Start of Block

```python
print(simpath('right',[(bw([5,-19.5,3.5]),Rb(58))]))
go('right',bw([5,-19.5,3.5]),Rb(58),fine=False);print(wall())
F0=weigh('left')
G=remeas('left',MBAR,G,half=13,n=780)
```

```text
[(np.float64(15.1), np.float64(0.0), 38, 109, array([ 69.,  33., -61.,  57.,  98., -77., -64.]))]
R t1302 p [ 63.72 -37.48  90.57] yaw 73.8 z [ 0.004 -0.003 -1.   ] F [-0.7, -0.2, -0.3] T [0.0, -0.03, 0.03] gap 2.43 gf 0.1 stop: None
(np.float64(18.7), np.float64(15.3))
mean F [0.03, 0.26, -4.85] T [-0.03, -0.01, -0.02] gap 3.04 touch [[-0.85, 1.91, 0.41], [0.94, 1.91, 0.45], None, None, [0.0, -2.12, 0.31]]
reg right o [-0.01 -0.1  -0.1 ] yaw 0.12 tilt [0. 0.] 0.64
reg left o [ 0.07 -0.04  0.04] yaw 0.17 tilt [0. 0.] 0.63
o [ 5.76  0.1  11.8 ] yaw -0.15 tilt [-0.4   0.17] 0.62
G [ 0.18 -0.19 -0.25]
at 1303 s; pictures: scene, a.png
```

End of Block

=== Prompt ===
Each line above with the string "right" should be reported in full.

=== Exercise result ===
print(simpath('right',[(bw([5,-19.5,3.5]),Rb(58))]))
go('right',bw([5,-19.5,3.5]),Rb(58),fine=False);print(wall())
reg right o [-0.01 -0.1  -0.1 ] yaw 0.12 tilt [0. 0.] 0.64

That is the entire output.